Eilidh Whiteford


Quiet Man Forced to Eat His Words on Welfare

Wednesday, 19 September 2012


The SNP has dismissed scaremongering from Tory Work and Pensions Secretary Iain Duncan Smith over Scotland’s ability to sustain welfare support.

Highlighting figures from GERS (Government Expenditure & Revenue in Scotland) for 2010-11, SNP Work and Pensions spokesperson Dr Eilidh Whiteford pointed out that an independent Scotland is financially better placed to fund pensions and welfare compared to the UK as a whole.

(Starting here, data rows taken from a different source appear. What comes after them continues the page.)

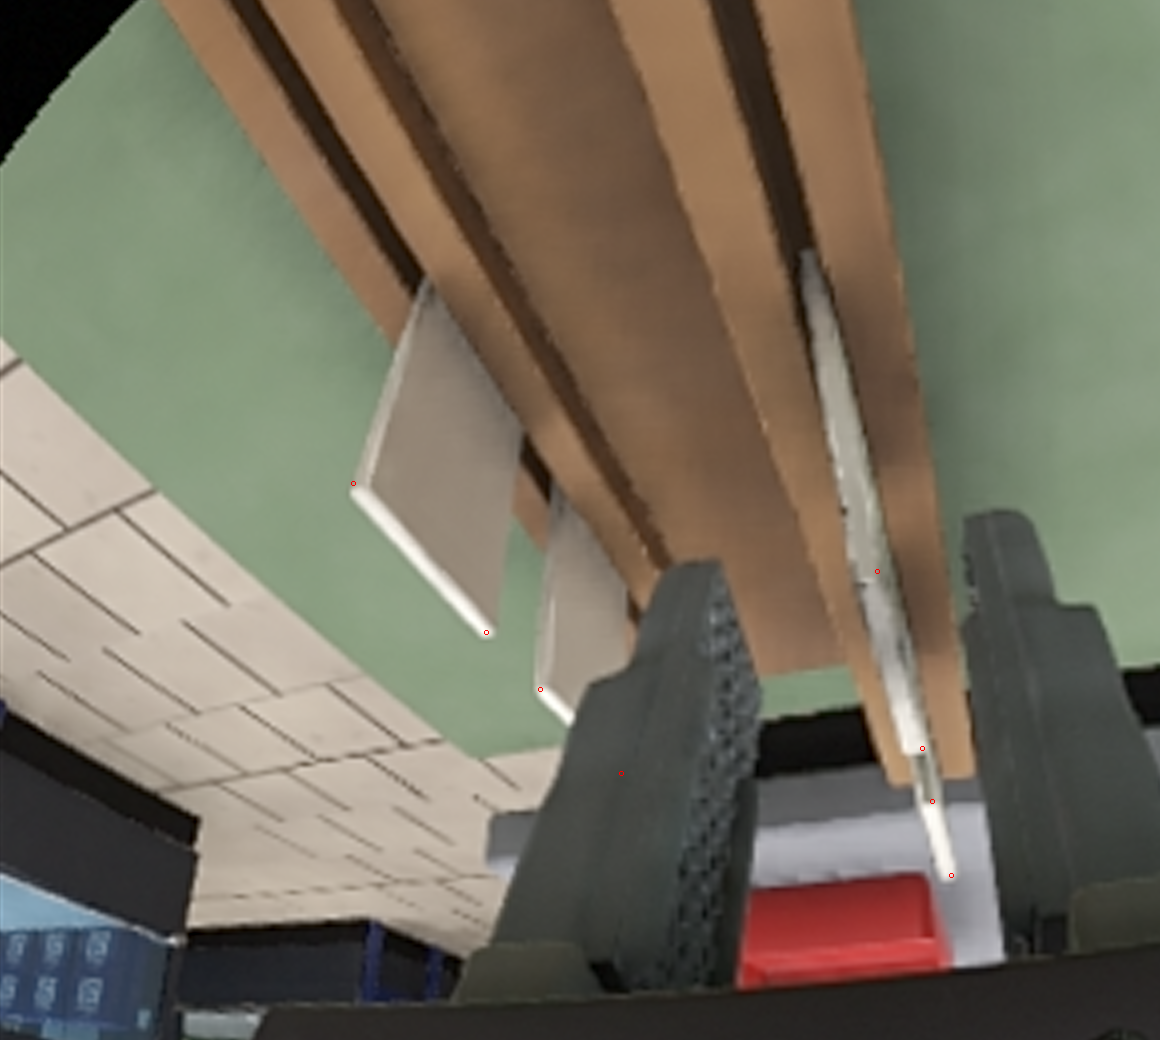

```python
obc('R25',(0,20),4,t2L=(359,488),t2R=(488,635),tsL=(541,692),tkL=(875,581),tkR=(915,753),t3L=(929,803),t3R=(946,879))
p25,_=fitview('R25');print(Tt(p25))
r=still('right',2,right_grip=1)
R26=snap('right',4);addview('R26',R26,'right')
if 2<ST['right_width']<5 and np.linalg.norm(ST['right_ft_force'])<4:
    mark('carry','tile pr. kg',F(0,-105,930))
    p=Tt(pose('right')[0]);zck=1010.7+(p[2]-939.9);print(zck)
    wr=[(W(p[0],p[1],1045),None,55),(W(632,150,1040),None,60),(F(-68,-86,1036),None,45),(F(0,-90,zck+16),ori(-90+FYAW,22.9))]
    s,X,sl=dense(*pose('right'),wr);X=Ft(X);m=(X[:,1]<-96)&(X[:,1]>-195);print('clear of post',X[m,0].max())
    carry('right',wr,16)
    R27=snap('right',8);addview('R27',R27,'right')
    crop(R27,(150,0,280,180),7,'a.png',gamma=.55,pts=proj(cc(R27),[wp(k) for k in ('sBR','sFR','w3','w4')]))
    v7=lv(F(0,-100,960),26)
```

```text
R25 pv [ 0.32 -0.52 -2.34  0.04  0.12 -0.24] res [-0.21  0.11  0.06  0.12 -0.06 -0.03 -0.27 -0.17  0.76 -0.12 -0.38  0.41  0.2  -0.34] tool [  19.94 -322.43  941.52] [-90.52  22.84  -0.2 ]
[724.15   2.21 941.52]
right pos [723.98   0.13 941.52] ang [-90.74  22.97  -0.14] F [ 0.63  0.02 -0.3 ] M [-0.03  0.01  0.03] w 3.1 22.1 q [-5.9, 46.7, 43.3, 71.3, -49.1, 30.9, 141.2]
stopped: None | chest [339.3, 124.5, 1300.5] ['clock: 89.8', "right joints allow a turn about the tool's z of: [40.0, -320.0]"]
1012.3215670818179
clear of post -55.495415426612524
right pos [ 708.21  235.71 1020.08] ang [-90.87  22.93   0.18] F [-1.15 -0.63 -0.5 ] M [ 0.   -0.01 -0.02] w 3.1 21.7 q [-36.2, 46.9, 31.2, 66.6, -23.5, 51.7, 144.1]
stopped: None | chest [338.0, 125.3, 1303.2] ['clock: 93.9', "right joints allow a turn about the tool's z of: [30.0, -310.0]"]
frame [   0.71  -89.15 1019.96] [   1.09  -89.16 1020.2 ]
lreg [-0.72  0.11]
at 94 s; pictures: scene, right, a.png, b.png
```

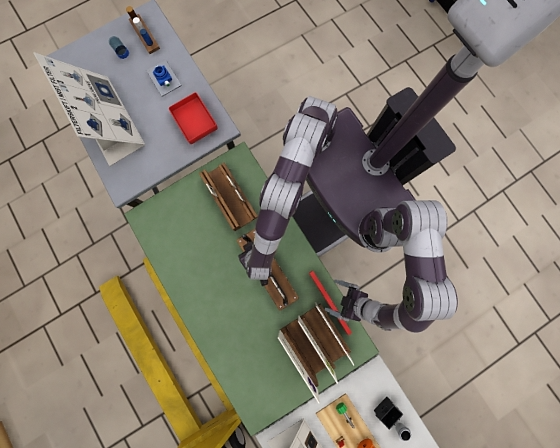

The analysis of the figures from GERS for social protection - which includes state pensions and welfare payments - show that the size of Scotland's expenditure stands at 40% of Scottish revenues, less than the 42% for the UK.

Dr Whiteford said:

"Iain Duncan Smith styled himself as the quiet man and, after his ridiculous claims on welfare, I suspect the No campaign he will be hoping he keeps quiet in future.

"The official GERS figures show that spending on social protection as a percentage of total revenues in Scotland is consistently lower than it is in the UK - which means that welfare spending will be more affordable in an independent Scotland. And with Scotland contributing 9.6% of UK revenue in return for 9.3% of spending, the fact is that Scotland more than pays our way in the UK.

"Just like Mr Duncan Smith refuses to accept the facts about his damaging tax credit changes, the facts show that he completely wrong on Scotland's welfare spend in comparison to the UK.

"Looking at both sides of the balance sheet, over the five-year period from 2006/7 to 2010/11, Scotland was in a stronger financial position relative to the UK as a whole by a total of £8.6 billion- over £1,600 for every man, woman and child in Scotland, or over £3,600 per household. This underlines the opportunities of independence and financial responsibility.

"With unpopular NHS reforms south of the border and the Tory Chancellor eyeing a further £10bn of cuts from the welfare budget according to this morning’s papers, the Westminster government are determined to dismantle the welfare state.

“It is clear Scotland needs independence so that we can deliver a fair and effective welfare system - rather than be on the receiving end of unfair Tory policies - and the figures show that welfare spending in an independent Scotland will be more affordable because it is a smaller share of our tax revenue than is the case for the UK as a whole."